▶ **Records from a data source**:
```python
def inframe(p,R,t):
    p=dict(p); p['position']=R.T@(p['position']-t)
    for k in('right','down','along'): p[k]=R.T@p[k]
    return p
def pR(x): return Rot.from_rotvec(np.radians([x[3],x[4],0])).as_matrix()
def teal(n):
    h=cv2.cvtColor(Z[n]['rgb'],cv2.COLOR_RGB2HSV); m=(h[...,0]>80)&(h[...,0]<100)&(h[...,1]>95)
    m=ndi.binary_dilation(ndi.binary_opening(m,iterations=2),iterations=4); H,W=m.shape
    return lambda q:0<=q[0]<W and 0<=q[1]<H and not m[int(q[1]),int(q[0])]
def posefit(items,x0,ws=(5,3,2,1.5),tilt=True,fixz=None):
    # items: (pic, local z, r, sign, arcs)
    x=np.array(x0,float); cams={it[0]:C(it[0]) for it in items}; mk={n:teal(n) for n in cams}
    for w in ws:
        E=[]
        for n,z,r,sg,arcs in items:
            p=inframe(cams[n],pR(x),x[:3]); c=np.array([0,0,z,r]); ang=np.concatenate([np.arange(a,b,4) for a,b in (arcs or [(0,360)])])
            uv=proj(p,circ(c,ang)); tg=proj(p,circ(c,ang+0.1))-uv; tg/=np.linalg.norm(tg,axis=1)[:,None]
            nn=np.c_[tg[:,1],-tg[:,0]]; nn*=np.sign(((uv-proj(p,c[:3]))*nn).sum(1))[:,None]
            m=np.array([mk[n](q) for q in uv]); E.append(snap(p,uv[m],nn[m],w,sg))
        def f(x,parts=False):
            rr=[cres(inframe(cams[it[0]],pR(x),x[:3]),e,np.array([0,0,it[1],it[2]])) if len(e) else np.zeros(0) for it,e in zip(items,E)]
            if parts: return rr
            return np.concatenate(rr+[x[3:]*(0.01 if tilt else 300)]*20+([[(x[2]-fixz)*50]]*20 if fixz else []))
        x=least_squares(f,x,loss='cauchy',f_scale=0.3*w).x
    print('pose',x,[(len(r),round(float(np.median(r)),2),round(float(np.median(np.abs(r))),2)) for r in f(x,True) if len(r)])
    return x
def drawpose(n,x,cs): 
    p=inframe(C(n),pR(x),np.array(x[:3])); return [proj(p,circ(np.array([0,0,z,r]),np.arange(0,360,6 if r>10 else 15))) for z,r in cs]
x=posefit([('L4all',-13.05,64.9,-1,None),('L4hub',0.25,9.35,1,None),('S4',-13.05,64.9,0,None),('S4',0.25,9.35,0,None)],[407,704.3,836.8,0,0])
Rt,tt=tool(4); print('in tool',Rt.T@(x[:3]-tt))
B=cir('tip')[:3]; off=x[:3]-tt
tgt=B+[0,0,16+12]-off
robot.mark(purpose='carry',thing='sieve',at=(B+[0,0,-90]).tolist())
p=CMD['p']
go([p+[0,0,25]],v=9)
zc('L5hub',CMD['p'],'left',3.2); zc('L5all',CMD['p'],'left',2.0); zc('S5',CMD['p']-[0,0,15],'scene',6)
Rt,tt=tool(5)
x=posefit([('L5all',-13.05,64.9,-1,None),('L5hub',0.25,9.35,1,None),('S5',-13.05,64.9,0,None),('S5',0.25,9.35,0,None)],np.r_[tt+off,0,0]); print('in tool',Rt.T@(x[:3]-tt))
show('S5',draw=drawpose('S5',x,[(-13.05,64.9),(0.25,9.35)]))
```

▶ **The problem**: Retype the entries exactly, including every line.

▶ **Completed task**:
```python
def inframe(p,R,t):
    p=dict(p); p['position']=R.T@(p['position']-t)
    for k in('right','down','along'): p[k]=R.T@p[k]
    return p
def pR(x): return Rot.from_rotvec(np.radians([x[3],x[4],0])).as_matrix()
def teal(n):
    h=cv2.cvtColor(Z[n]['rgb'],cv2.COLOR_RGB2HSV); m=(h[...,0]>80)&(h[...,0]<100)&(h[...,1]>95)
    m=ndi.binary_dilation(ndi.binary_opening(m,iterations=2),iterations=4); H,W=m.shape
    return lambda q:0<=q[0]<W and 0<=q[1]<H and not m[int(q[1]),int(q[0])]
def posefit(items,x0,ws=(5,3,2,1.5),tilt=True,fixz=None):
    # items: (pic, local z, r, sign, arcs)
    x=np.array(x0,float); cams={it[0]:C(it[0]) for it in items}; mk={n:teal(n) for n in cams}
    for w in ws:
        E=[]
        for n,z,r,sg,arcs in items:
            p=inframe(cams[n],pR(x),x[:3]); c=np.array([0,0,z,r]); ang=np.concatenate([np.arange(a,b,4) for a,b in (arcs or [(0,360)])])
            uv=proj(p,circ(c,ang)); tg=proj(p,circ(c,ang+0.1))-uv; tg/=np.linalg.norm(tg,axis=1)[:,None]
            nn=np.c_[tg[:,1],-tg[:,0]]; nn*=np.sign(((uv-proj(p,c[:3]))*nn).sum(1))[:,None]
            m=np.array([mk[n](q) for q in uv]); E.append(snap(p,uv[m],nn[m],w,sg))
        def f(x,parts=False):
            rr=[cres(inframe(cams[it[0]],pR(x),x[:3]),e,np.array([0,0,it[1],it[2]])) if len(e) else np.zeros(0) for it,e in zip(items,E)]
            if parts: return rr
            return np.concatenate(rr+[x[3:]*(0.01 if tilt else 300)]*20+([[(x[2]-fixz)*50]]*20 if fixz else []))
        x=least_squares(f,x,loss='cauchy',f_scale=0.3*w).x
    print('pose',x,[(len(r),round(float(np.median(r)),2),round(float(np.median(np.abs(r))),2)) for r in f(x,True) if len(r)])
    return x
def drawpose(n,x,cs): 
    p=inframe(C(n),pR(x),np.array(x[:3])); return [proj(p,circ(np.array([0,0,z,r]),np.arange(0,360,6 if r>10 else 15))) for z,r in cs]
x=posefit([('L4all',-13.05,64.9,-1,None),('L4hub',0.25,9.35,1,None),('S4',-13.05,64.9,0,None),('S4',0.25,9.35,0,None)],[407,704.3,836.8,0,0])
Rt,tt=tool(4); print('in tool',Rt.T@(x[:3]-tt))
B=cir('tip')[:3]; off=x[:3]-tt
tgt=B+[0,0,16+12]-off
robot.mark(purpose='carry',thing='sieve',at=(B+[0,0,-90]).tolist())
p=CMD['p']
go([p+[0,0,25]],v=9)
zc('L5hub',CMD['p'],'left',3.2); zc('L5all',CMD['p'],'left',2.0); zc('S5',CMD['p']-[0,0,15],'scene',6)
Rt,tt=tool(5)
x=posefit([('L5all',-13.05,64.9,-1,None),('L5hub',0.25,9.35,1,None),('S5',-13.05,64.9,0,None),('S5',0.25,9.35,0,None)],np.r_[tt+off,0,0]); print('in tool',Rt.T@(x[:3]-tt))
show('S5',draw=drawpose('S5',x,[(-13.05,64.9),(0.25,9.35)]))
```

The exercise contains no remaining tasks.